Le grès est une terre à pâte imperméable dans la masse. Découvert en France à la fin du XVème siècle, il était utilisé pour la fabrication de céramique utilitaire (vaisselle) et de tuyaux. Lors de l’Exposition Universelle de 1878, la présentation des grès japonais, associant rusticité et élégance, fut une révélation pour les céramistes français. Jean Joseph Carriès (1855-1894), Ernest Chaplet (1835-1909), Pierre Adrien Dalpayrat (1844-1910), Auguste Delaherche (1857-1940) Edmond Lachenal (1855-?) ou Alexandre Bigot (1862-1927) en firent un usage important, caractérisé par des recherches sur la variété de formes et de décors, et sur les reliefs et les couleurs.

 

Dalpayrat, coupe Calice, Nancy, MEN. Cliché D. Boyer

Alexandre Bigot fut sollicité par Louis Majorelle pour contribuer à la construction de sa maison, la Villa Jika. On lui doit les carreaux décorant la façade, mais surtout deux éléments majeurs du décor: la balustrade de la terrasse Nord, et l’imposante cheminée de la salle à manger.
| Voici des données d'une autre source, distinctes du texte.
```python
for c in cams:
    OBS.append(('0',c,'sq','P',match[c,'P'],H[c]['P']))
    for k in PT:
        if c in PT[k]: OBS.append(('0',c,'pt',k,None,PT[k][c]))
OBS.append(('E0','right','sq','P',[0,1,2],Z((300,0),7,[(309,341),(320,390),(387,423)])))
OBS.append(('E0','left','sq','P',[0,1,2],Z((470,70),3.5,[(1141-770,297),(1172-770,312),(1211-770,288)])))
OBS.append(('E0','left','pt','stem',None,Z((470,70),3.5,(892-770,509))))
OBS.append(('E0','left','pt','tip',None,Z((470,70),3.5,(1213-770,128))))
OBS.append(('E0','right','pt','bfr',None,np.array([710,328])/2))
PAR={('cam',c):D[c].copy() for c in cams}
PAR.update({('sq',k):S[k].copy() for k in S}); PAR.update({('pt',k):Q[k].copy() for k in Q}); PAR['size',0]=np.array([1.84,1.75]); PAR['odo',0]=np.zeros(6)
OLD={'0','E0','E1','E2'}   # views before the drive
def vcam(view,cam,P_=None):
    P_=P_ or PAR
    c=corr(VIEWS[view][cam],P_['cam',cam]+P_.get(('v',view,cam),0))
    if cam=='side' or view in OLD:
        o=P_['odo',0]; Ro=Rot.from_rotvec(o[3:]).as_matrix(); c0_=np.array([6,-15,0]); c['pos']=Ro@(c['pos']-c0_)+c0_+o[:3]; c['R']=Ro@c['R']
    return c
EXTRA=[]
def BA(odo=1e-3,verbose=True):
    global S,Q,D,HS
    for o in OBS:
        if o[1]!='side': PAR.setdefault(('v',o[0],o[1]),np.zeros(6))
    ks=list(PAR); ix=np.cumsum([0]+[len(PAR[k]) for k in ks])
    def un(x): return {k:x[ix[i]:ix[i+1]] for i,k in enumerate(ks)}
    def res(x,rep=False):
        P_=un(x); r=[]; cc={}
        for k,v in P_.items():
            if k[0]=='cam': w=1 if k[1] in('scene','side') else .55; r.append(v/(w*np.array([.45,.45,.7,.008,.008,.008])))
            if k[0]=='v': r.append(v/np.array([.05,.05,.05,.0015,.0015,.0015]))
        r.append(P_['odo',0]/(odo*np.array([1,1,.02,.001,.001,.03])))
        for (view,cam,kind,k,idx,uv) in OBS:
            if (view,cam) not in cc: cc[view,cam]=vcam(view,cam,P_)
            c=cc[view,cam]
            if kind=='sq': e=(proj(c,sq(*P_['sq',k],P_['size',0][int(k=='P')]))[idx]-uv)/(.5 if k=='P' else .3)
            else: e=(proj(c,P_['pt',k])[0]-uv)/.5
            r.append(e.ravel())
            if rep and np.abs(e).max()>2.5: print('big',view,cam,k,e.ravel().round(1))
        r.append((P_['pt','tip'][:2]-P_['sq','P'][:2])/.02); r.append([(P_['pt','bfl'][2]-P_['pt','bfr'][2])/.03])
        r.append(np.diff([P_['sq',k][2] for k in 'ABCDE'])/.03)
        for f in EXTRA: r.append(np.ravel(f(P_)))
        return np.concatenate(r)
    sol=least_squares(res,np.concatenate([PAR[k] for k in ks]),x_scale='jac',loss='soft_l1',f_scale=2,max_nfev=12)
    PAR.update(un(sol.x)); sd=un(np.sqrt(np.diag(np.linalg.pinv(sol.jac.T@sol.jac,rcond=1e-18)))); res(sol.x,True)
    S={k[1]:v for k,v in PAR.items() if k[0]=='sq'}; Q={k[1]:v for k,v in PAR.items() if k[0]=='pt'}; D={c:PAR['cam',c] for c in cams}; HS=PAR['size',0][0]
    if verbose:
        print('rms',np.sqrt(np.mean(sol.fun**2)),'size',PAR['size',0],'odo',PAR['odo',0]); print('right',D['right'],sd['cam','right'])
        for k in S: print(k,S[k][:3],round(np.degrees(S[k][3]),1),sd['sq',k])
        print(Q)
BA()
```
Alexandre Bigot, cheminée de la salle à manger, villa Majorelle, Nancy. Cliché D. Boyer

 

Le succès de ces artistes influença toute la filière et de nombreuses manufactures proposèrent à leur tour une production de grès ornementaux dans le style Art nouveau. La Société anonyme des produits céramiques de Rambervillers (SAPCR) ne fit pas exception. Cette société, créée en 1887, connut un large succès commercial avec sa production de tuyaux de grès vernissé nécessaires au développement sans précédent de réseaux d’adduction d’eau hygiéniques à travers tout le pays. A partir de 1892, la SAPCR fut dirigée par Alphonse Cytère qui entreprit d’importants travaux de modernisation et d’extension de l’usine. Cytère initia la construction de fours supplémentaires nécessaires à une production de carreaux, dalles de cuisine, pavés de cour, tuiles, briques en grès et produits réfractaires. Après sa visite à l’Exposition Universelle de Paris en 1900, Cytère décida de se lancer dans la production artistique. Dès 1903, la SAPCR exposa le fruit de cette nouvelle production lors de l’exposition de la Société Lorraine des Amis des Arts: vases, encriers, cendriers, et éléments d’architecture en grès à reflets métalliques ou à émail de grand feu. L’influence de l’École de Nancy y est sensible, bien qu’aucun artiste de l’association n’ait, semble-t-il, collaboré avec Cytère.

SAPCR, encrier, Nancy, MEN. Cliché MEN

 

Le grand succès de cette présentation le conforta sur cette voie. En 1904, Cytère participa à l’exposition de l’École de Nancy aux Galeries Poirel, avec un ensemble de pièces dessinées cette fois par Majorelle, Gruber et Vallin.

 

Jacques Gruber, vase Ombelle, édité par la SAPCR, Nancy, MEN. Cliché D. Boyer

La SAPCR devint peu après membre de l’Alliance provinciale des industries d’art. L’École de Nancy organisa en 1906 un concours pour la SAPCR, auquel prirent part de nombreux collaborateurs des sociétés d’art lorraines. Les modèles primés furent édités avec la signature de l’artiste et la marque « EN » (École de Nancy) et diffusés, notamment, par les Magasins Réunis d’Eugène Corbin ou le magasin parisien de la SAPCR. Après des débuts difficiles, les pièces décoratives en grès flammé de Rambervillers connurent un succès grandissant à partir de 1909. La Première Guerre Mondiale interrompit la production des grès artistiques, qui reprit brièvement en 1920, mais elle était condamnée à disparaître par un ennemi plus ardent encore: la porcelaine!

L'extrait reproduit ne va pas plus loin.